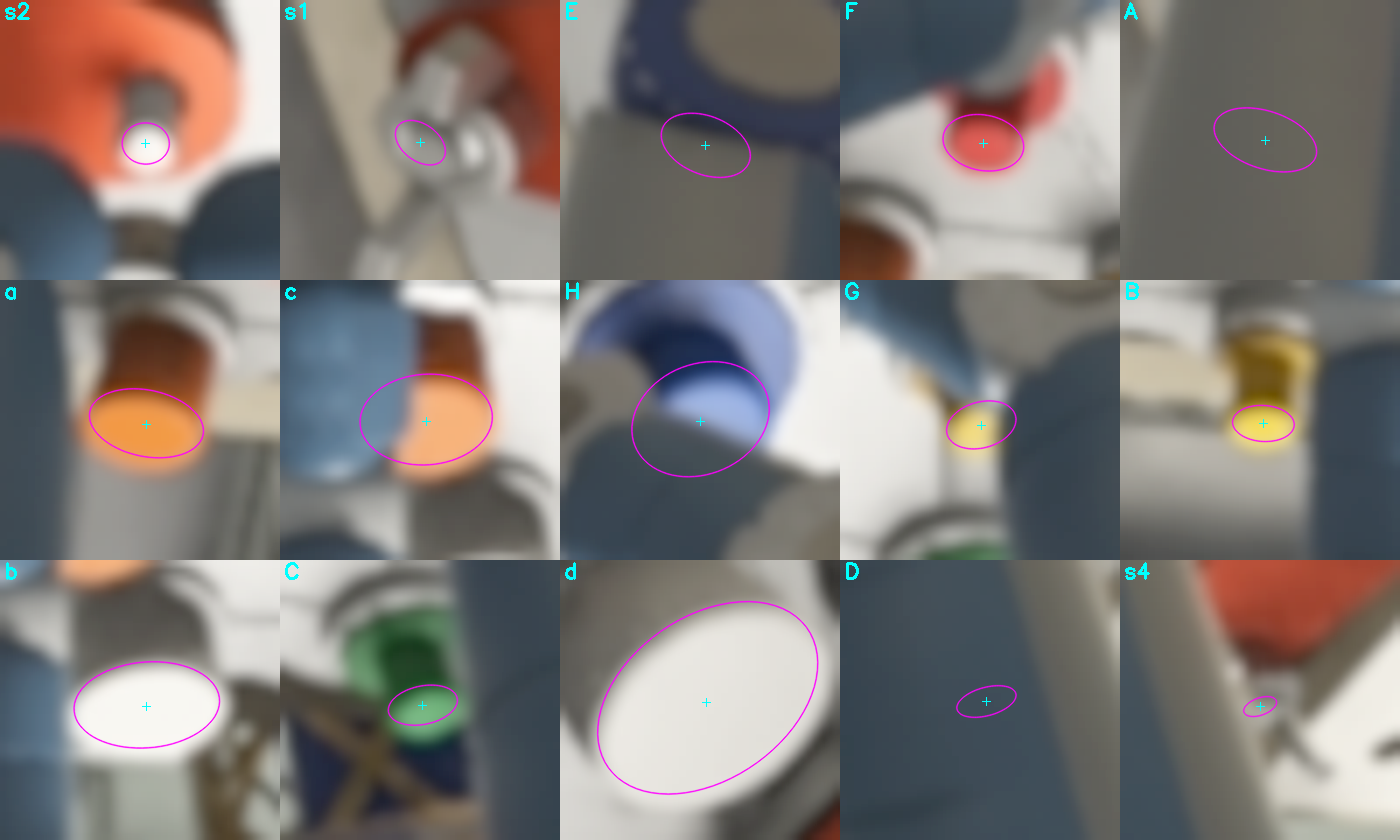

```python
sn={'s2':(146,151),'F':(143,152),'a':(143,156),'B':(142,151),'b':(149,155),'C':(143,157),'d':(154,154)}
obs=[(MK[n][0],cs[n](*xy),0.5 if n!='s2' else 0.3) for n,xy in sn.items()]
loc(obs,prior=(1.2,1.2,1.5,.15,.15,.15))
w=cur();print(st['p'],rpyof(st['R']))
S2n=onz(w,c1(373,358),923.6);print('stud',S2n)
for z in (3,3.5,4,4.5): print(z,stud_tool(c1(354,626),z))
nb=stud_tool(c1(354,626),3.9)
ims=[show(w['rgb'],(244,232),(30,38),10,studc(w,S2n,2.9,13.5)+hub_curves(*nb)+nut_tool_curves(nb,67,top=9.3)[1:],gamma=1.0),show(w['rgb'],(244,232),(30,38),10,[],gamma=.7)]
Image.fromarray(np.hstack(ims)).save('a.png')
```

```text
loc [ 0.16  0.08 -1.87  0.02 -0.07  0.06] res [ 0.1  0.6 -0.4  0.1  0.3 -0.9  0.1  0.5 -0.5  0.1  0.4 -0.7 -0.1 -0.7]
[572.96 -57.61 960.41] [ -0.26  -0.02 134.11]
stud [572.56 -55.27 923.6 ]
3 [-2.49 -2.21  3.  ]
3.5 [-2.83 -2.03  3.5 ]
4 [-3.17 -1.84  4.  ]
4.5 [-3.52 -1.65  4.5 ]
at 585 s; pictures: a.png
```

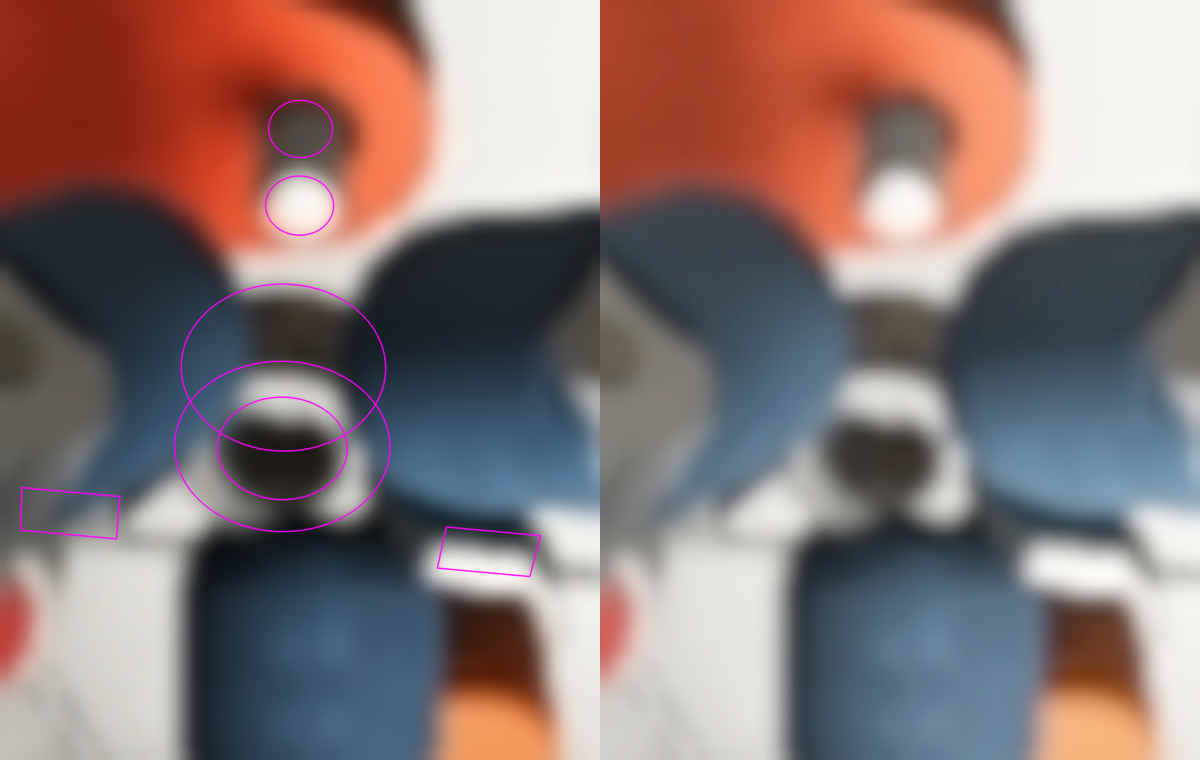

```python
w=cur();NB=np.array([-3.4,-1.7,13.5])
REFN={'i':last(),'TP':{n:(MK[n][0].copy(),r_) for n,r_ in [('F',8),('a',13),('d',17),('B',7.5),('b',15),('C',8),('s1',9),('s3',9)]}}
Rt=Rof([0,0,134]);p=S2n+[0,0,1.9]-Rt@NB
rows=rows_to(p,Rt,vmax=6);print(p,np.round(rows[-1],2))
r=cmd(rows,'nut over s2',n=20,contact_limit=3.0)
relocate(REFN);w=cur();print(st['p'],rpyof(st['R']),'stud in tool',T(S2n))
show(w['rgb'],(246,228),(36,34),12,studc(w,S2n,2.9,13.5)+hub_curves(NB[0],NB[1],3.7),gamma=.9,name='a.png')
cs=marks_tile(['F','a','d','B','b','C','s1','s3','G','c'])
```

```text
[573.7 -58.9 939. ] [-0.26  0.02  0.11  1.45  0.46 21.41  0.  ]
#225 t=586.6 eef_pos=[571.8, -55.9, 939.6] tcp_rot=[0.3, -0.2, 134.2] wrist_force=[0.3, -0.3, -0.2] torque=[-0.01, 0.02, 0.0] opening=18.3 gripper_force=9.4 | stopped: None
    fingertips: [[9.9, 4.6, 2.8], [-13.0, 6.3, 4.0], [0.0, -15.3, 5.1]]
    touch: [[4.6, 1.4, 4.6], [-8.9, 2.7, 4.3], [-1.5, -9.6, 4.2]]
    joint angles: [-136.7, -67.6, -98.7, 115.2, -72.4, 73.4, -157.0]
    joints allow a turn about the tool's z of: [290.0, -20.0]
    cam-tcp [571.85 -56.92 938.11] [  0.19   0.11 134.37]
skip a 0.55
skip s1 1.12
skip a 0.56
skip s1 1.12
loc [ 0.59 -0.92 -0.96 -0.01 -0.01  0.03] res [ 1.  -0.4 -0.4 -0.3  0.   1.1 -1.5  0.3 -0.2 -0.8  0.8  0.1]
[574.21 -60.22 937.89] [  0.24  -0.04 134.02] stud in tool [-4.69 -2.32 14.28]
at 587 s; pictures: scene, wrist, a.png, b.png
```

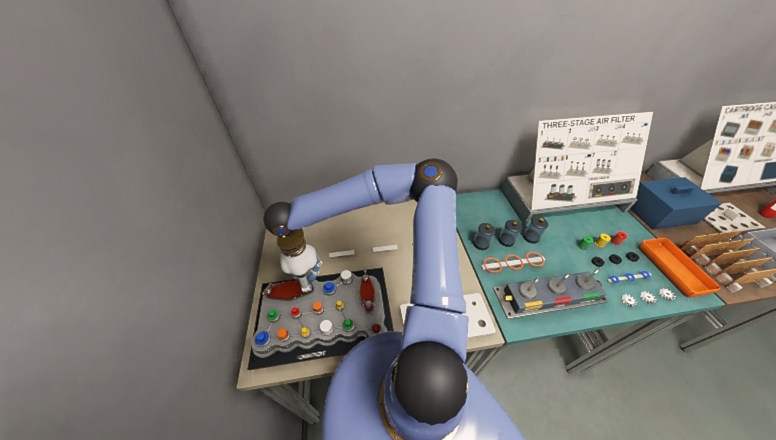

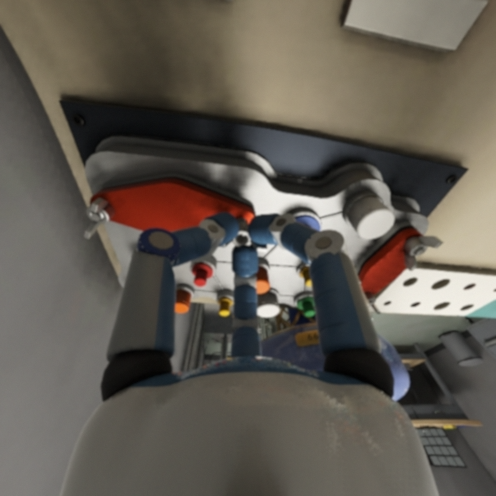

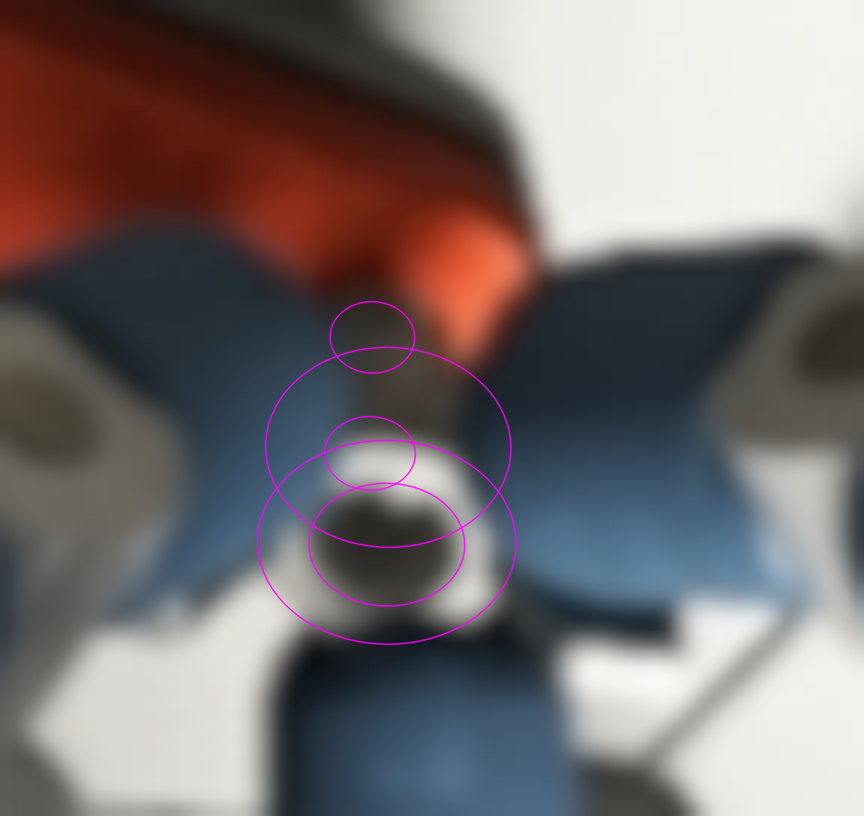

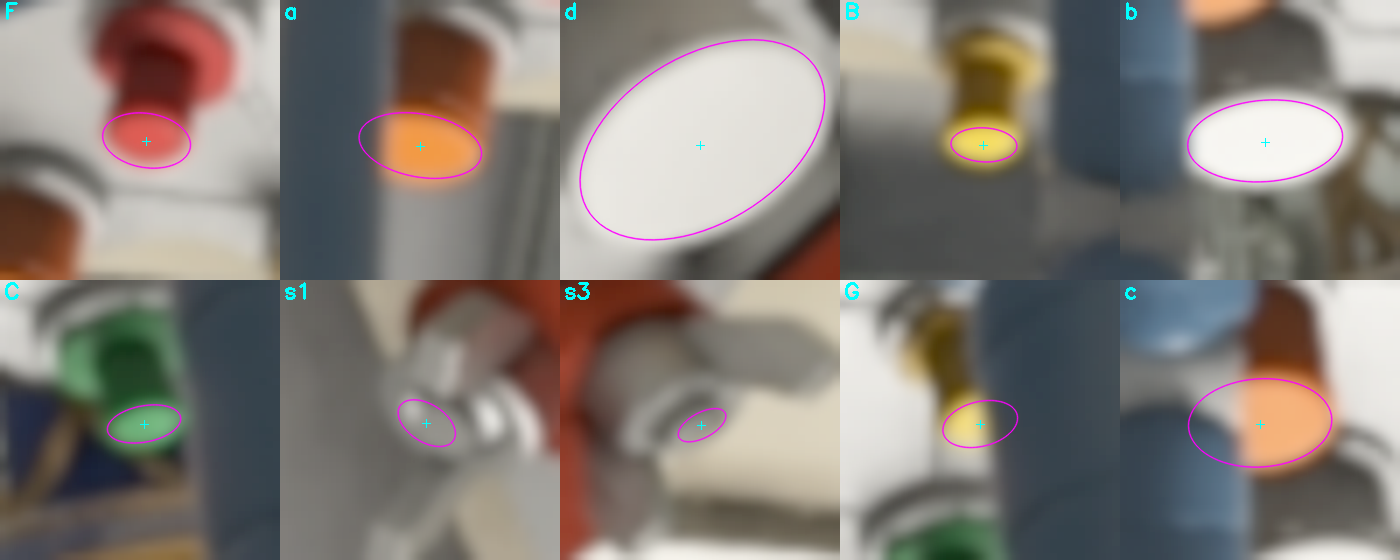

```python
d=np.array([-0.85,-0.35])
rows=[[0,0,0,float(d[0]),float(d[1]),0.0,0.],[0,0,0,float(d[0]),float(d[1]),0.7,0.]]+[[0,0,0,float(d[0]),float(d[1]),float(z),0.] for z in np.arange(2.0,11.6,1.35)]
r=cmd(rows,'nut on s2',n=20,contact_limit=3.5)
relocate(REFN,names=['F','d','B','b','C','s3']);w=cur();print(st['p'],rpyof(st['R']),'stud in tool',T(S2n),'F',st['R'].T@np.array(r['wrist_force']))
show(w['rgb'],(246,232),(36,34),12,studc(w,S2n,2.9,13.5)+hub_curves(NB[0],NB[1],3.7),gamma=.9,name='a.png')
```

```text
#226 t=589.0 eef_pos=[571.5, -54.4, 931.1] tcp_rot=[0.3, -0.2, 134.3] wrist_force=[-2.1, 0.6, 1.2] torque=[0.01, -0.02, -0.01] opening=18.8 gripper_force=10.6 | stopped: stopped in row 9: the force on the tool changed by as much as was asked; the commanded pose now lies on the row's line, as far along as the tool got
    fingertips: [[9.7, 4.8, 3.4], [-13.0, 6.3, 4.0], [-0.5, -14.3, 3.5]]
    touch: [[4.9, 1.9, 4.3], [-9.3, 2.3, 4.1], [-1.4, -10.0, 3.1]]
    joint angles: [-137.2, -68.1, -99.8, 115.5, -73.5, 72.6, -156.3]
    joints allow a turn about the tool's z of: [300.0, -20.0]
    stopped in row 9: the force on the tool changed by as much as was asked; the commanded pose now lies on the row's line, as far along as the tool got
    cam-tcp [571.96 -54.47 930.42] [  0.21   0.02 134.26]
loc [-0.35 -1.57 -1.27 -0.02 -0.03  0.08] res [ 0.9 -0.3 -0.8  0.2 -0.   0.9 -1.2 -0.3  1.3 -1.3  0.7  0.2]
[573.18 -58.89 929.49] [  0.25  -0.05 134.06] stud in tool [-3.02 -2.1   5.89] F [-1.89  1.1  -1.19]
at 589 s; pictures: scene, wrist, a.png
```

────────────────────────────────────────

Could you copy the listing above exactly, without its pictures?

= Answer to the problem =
```python
sn={'s2':(146,151),'F':(143,152),'a':(143,156),'B':(142,151),'b':(149,155),'C':(143,157),'d':(154,154)}
obs=[(MK[n][0],cs[n](*xy),0.5 if n!='s2' else 0.3) for n,xy in sn.items()]
loc(obs,prior=(1.2,1.2,1.5,.15,.15,.15))
w=cur();print(st['p'],rpyof(st['R']))
S2n=onz(w,c1(373,358),923.6);print('stud',S2n)
for z in (3,3.5,4,4.5): print(z,stud_tool(c1(354,626),z))
nb=stud_tool(c1(354,626),3.9)
ims=[show(w['rgb'],(244,232),(30,38),10,studc(w,S2n,2.9,13.5)+hub_curves(*nb)+nut_tool_curves(nb,67,top=9.3)[1:],gamma=1.0),show(w['rgb'],(244,232),(30,38),10,[],gamma=.7)]
Image.fromarray(np.hstack(ims)).save('a.png')
```

```text
loc [ 0.16  0.08 -1.87  0.02 -0.07  0.06] res [ 0.1  0.6 -0.4  0.1  0.3 -0.9  0.1  0.5 -0.5  0.1  0.4 -0.7 -0.1 -0.7]
[572.96 -57.61 960.41] [ -0.26  -0.02 134.11]
stud [572.56 -55.27 923.6 ]
3 [-2.49 -2.21  3.  ]
3.5 [-2.83 -2.03  3.5 ]
4 [-3.17 -1.84  4.  ]
4.5 [-3.52 -1.65  4.5 ]
at 585 s; pictures: a.png
```


```python
w=cur();NB=np.array([-3.4,-1.7,13.5])
REFN={'i':last(),'TP':{n:(MK[n][0].copy(),r_) for n,r_ in [('F',8),('a',13),('d',17),('B',7.5),('b',15),('C',8),('s1',9),('s3',9)]}}
Rt=Rof([0,0,134]);p=S2n+[0,0,1.9]-Rt@NB
rows=rows_to(p,Rt,vmax=6);print(p,np.round(rows[-1],2))
r=cmd(rows,'nut over s2',n=20,contact_limit=3.0)
relocate(REFN);w=cur();print(st['p'],rpyof(st['R']),'stud in tool',T(S2n))
show(w['rgb'],(246,228),(36,34),12,studc(w,S2n,2.9,13.5)+hub_curves(NB[0],NB[1],3.7),gamma=.9,name='a.png')
cs=marks_tile(['F','a','d','B','b','C','s1','s3','G','c'])
```

```text
[573.7 -58.9 939. ] [-0.26  0.02  0.11  1.45  0.46 21.41  0.  ]
#225 t=586.6 eef_pos=[571.8, -55.9, 939.6] tcp_rot=[0.3, -0.2, 134.2] wrist_force=[0.3, -0.3, -0.2] torque=[-0.01, 0.02, 0.0] opening=18.3 gripper_force=9.4 | stopped: None
    fingertips: [[9.9, 4.6, 2.8], [-13.0, 6.3, 4.0], [0.0, -15.3, 5.1]]
    touch: [[4.6, 1.4, 4.6], [-8.9, 2.7, 4.3], [-1.5, -9.6, 4.2]]
    joint angles: [-136.7, -67.6, -98.7, 115.2, -72.4, 73.4, -157.0]
    joints allow a turn about the tool's z of: [290.0, -20.0]
    cam-tcp [571.85 -56.92 938.11] [  0.19   0.11 134.37]
skip a 0.55
skip s1 1.12
skip a 0.56
skip s1 1.12
loc [ 0.59 -0.92 -0.96 -0.01 -0.01  0.03] res [ 1.  -0.4 -0.4 -0.3  0.   1.1 -1.5  0.3 -0.2 -0.8  0.8  0.1]
[574.21 -60.22 937.89] [  0.24  -0.04 134.02] stud in tool [-4.69 -2.32 14.28]
at 587 s; pictures: scene, wrist, a.png, b.png
```





```python
d=np.array([-0.85,-0.35])
rows=[[0,0,0,float(d[0]),float(d[1]),0.0,0.],[0,0,0,float(d[0]),float(d[1]),0.7,0.]]+[[0,0,0,float(d[0]),float(d[1]),float(z),0.] for z in np.arange(2.0,11.6,1.35)]
r=cmd(rows,'nut on s2',n=20,contact_limit=3.5)
relocate(REFN,names=['F','d','B','b','C','s3']);w=cur();print(st['p'],rpyof(st['R']),'stud in tool',T(S2n),'F',st['R'].T@np.array(r['wrist_force']))
show(w['rgb'],(246,232),(36,34),12,studc(w,S2n,2.9,13.5)+hub_curves(NB[0],NB[1],3.7),gamma=.9,name='a.png')
```

```text
#226 t=589.0 eef_pos=[571.5, -54.4, 931.1] tcp_rot=[0.3, -0.2, 134.3] wrist_force=[-2.1, 0.6, 1.2] torque=[0.01, -0.02, -0.01] opening=18.8 gripper_force=10.6 | stopped: stopped in row 9: the force on the tool changed by as much as was asked; the commanded pose now lies on the row's line, as far along as the tool got
    fingertips: [[9.7, 4.8, 3.4], [-13.0, 6.3, 4.0], [-0.5, -14.3, 3.5]]
    touch: [[4.9, 1.9, 4.3], [-9.3, 2.3, 4.1], [-1.4, -10.0, 3.1]]
    joint angles: [-137.2, -68.1, -99.8, 115.5, -73.5, 72.6, -156.3]
    joints allow a turn about the tool's z of: [300.0, -20.0]
    stopped in row 9: the force on the tool changed by as much as was asked; the commanded pose now lies on the row's line, as far along as the tool got
    cam-tcp [571.96 -54.47 930.42] [  0.21   0.02 134.26]
loc [-0.35 -1.57 -1.27 -0.02 -0.03  0.08] res [ 0.9 -0.3 -0.8  0.2 -0.   0.9 -1.2 -0.3  1.3 -1.3  0.7  0.2]
[573.18 -58.89 929.49] [  0.25  -0.05 134.06] stud in tool [-3.02 -2.1   5.89] F [-1.89  1.1  -1.19]
at 589 s; pictures: scene, wrist, a.png
```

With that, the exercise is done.